Les sièges avant assurent un bon soutien en plus d’être à commande électrique, mais un châssis aussi sport et une adhérence en quantité aussi appréciable nous ont fréquemment fait rêver d’un support latéral bonifié. Les sièges arrière sont spacieux au niveau des jambes, de la tête et des épaules, et pas seulement selon les normes des multisegments compacts : l’Escape est presque le plus grand de sa catégorie. L’espace de chargement est lui aussi substantiel avec 962,8 L derrière la deuxième rangée et 1926 L derrière la première rangée. Le fait que le hayon s’ouvre en passant le pied sous le pare-chocs arrière est un véritable atout.

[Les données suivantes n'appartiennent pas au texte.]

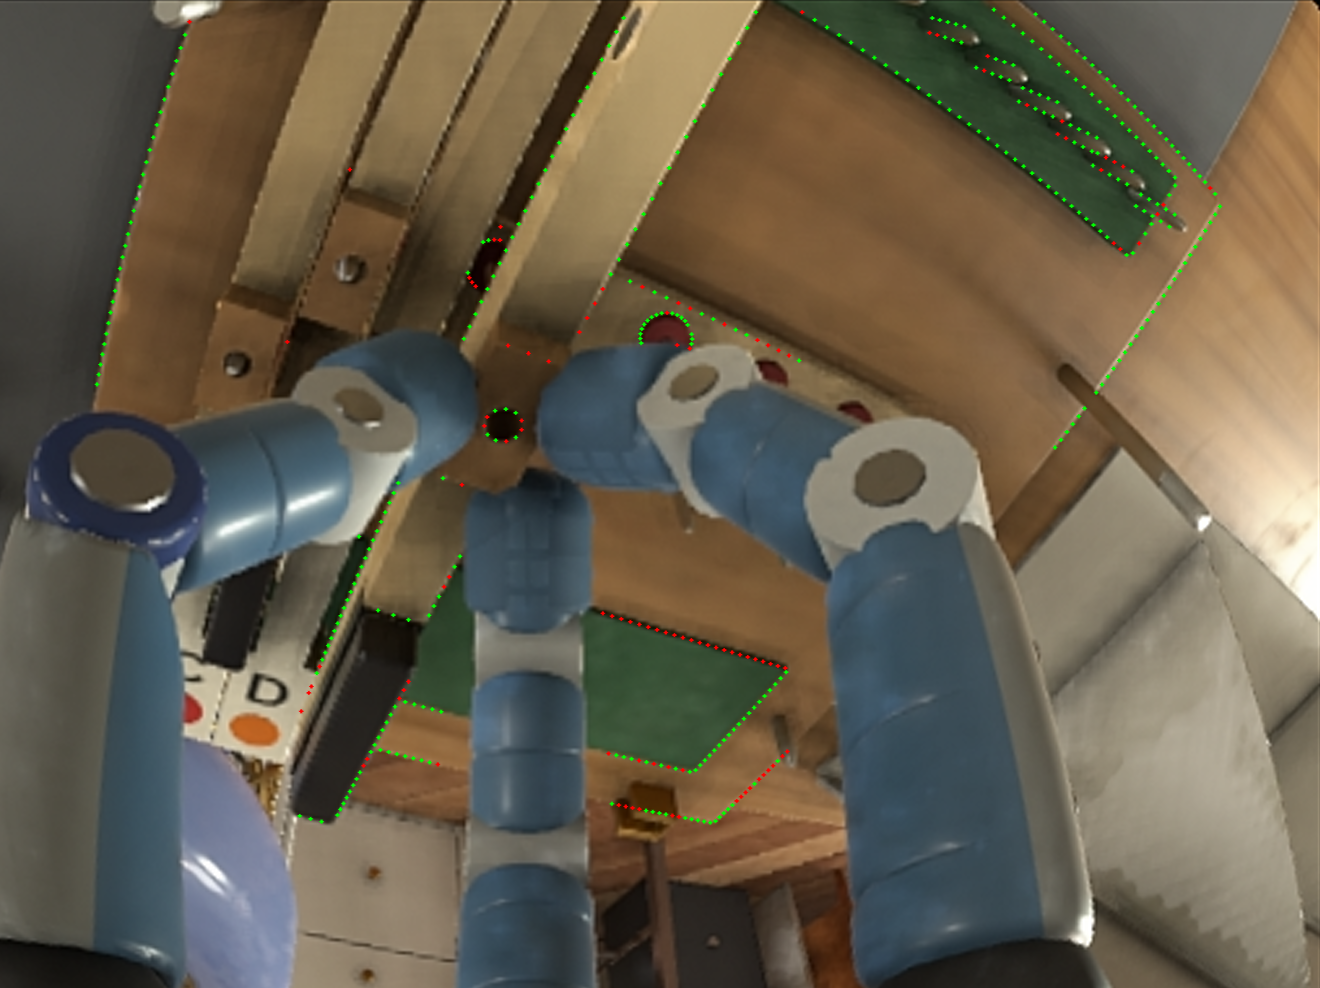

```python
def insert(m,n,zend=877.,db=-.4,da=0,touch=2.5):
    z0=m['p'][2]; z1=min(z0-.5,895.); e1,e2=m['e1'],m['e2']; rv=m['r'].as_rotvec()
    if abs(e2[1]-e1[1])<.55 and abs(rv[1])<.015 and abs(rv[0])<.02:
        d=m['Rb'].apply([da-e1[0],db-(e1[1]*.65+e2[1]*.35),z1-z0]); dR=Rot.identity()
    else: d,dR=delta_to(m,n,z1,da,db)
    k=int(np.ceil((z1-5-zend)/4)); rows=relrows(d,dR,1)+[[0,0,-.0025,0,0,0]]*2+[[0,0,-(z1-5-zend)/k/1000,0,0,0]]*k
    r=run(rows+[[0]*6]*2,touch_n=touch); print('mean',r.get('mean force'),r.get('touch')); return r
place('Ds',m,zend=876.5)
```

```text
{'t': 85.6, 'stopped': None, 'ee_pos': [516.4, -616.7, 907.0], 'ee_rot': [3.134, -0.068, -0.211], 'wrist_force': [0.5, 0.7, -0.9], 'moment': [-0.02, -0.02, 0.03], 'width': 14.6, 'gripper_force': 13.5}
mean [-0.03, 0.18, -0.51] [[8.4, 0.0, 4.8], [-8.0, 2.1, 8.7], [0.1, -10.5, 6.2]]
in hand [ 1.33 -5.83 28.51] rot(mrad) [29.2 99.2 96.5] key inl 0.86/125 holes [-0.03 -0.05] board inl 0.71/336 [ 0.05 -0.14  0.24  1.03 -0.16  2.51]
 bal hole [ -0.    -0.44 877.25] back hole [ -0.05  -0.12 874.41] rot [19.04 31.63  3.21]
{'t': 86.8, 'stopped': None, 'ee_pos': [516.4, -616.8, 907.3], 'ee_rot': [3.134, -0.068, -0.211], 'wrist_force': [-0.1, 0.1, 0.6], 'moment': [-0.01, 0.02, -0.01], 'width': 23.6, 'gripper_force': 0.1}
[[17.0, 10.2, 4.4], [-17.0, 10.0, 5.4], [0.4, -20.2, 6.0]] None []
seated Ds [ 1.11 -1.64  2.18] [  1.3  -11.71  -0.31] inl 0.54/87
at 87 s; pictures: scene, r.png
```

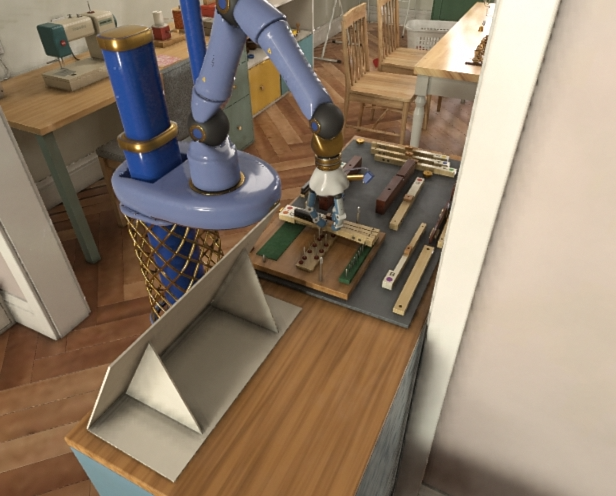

Par contre, si l’habitacle de l’Escape, ou pour être plus exact le design de son tableau de bord et de son groupe d’instrumentation, était autrefois innovateur, il commence réellement à trahir son âge. À l’instar d’une cafetière au style trop recherché, sa configuration d’angles et de boutons à n’en plus finir nuit désormais au caractère fonctionnel. Si l’on compare le tableau de bord et le groupe d’instrumentation à l’écran couleur amélioré de 8 pouces, à la première intégration du système SYNC 3 de Ford, à la compatibilité avec Apple CarPlay et Android Auto et à la nouvelle application SYNC Connect, le système d’infodivertissement est non seulement à la fine pointe de la technologie, mais aussi très concurrentiel. Des graphiques modernes et précis, de gros boutons numériques et des fonctions intuitives (comme le zoom par pincement) heureusement semblables à celles des appareils mobiles le distinguent de nombreux systèmes contemporains dans les multisegments de la concurrence. MyFord Touch est un souvenir poussiéreux qu’il vaut mieux laisser dans le passé, bien que tous ces bons gadgets électroniques ne dissimulent pas « le sourcil au-dessus qui ressemble encore plus à un casque de chasseur impérial de Star Wars », comme le décrit Frank Markus. Nous croyons qu’il est temps que le tableau de bord ait lui aussi droit à une refonte aussi profonde.

Conclusion

« Le candidat de Ford dans le segment en effervescence des petits VUS doit être le meilleur à tous les égards, a déclaré Angus MacKenzie, et ce n’est pas le cas de l’Escape. » Toutefois, la colonne des qualités est assez longue pour que nous puissions le recommander. Tous les bons côtés de l’Escape 2017 peuvent être obtenus en dépensant plusieurs milliers de dollars de moins que pour notre modèle d’essai Titanium très équipé; le SE intermédiaire avec l’extraordinaire moteur EcoBoost de 2,0 L est un choix à considérer. Cette version aurait même pu remporter la grande épreuve de comparaison. D’un prix de départ de 30 389 $ avec la traction et de 32 589 $ avec la traction intégrale, la version SE de l’Escape 2017 conviendra autant à l’amateur de conduite qu’au consommateur avide d’économie. Ce que vous choisissez par la suite dans le menu à la carte pour combler vos besoins personnels gardera le prix sous contrôle.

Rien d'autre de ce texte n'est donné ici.